Lucas se releva, satisfait, puis se rapprocha légèrement de Coline. Je fus le seul à remarquer le bref regard inquiet dont il la couvra pendant quelques instants, toutes les attentions étaient toujours concentrées sur moi. Mais j'interprétai cette attitude comme un avertissement. Lucas m'avait vite soigné, il devait me surveiller. Sa soudaine inquiétude envers Coline signifiait-elle que ma compagne risquait quelques chose de similaire ?

July, toujours tremblante à coté de moi, ne sembla pas être rassurée par mon sourire.

- Ça va Tyler ? Me demanda-t-elle doucement.

Je me relevai lentement, toute douleur passée, et je lui confirmai en essayant de paraître enjoué :

- Oui, ne t'en fais pas. 

Je lui pris la main et elle hésita un peu avant de m'aider à me relever. Vous seriez étonnés de voir quelle force possède une danseuse classique ; je fus très vite sur pied. Mes jambes flageolaient un peu mais regagnèrent vite leur force pour me soutenir. Je passai une main dans mes cheveux et déclarai pour tous les curieux qui s'étaient approchés :

- Ça va mieux merci. La fatigue sans doute...

La plupart parurent satisfaits et s'éloignèrent. July aussi se contenta de cette excuse et ma lâcha la main. Coline haussa les épaules, pas dupe, et Mathieu détourna la regard. Lucas, lui, souriait légèrement. Il me fit un signe de tête et je lui signai un "merci" silencieux, reconnaissant.

Il savait comme moi que c'était loin d'un simple coup de fatigue. Non, ce n'était pas normal. J'essayais de retracer ma journée, cherchant un élément déclencheur. Entre l'air de la ville, une possible allergie à un des produits inconnus dont on m'avait aspergé toute la journée, une indigestion dû aux repas ou une bouffée de stresse amplifiée par l'alcool, il pouvait y avoir de nombreux motifs à cette brusque réaction. Mais rien ne m'apparaissait comme évident, et je ne comprenais pas comment Lucas avait pu mettre fin à cette crise d'un simple contacte.

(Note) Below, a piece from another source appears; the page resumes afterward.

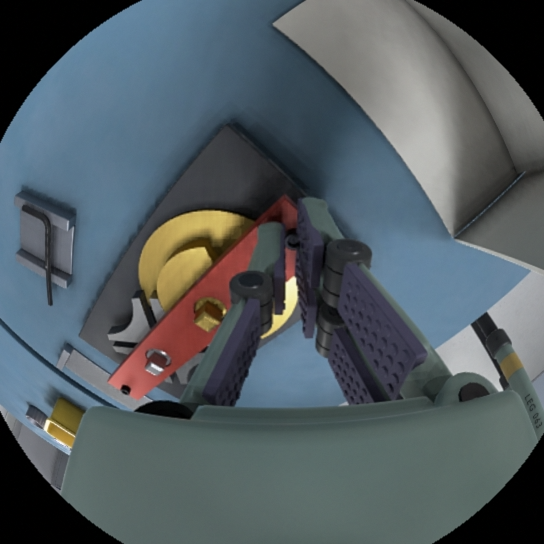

Je le regardai, certain qu'il savait ce que j'ignorais. Coline s'approcha de lui, lui fit un grand sourire et lui parla. Je voulais lui souffler de faire attention, ce garçon m'inquiétait déjà. Mais elle ne me remarqua pas, et il ne me vînt pas à l'idée qu'elle puisse elle aussi chercher à soutirer des informations à cet étrange Cevalois.

Ah ça oui, toi aussi tu étais très calculatrice Coline...

Mais on la coupa dans sa conversation. Un jeune garçon habillé de jaune s'avança vers elle et l'apostropha soudainement :

- Coline Turner, c'est vous ?

Surprise, elle acquiesça et le garçon s'avança encore. Il lui semblait l'avoir déjà vu, mais elle ne parvenait pas à mettre un nom sur qui il lui rappelait. Toujours est-il qu'il s'arrêta juste devant elle, lui pris la main, et lui donna une petite boule de mouchoirs. 

- Ce qui est à moi vous appartient, annonça-t-il gravement. Bonne chance.

Sans rien rajouter, il se détourna et se dirigea vers la sortie. Il passa devant moi et je lus sur son visage une résignation qui ne correspondait pas à son jeune âge.

Tout ça parce qu'il savait. Le pauvre, je ne sais pas exactement jusqu'où s'étendait sa connaissance mais il en savait assez. Oui, il se savait déjà condamné. Aucun sourire n'éclairerait plus son visage enfantin : il allait mourir. Et il s'y était déjà résigné.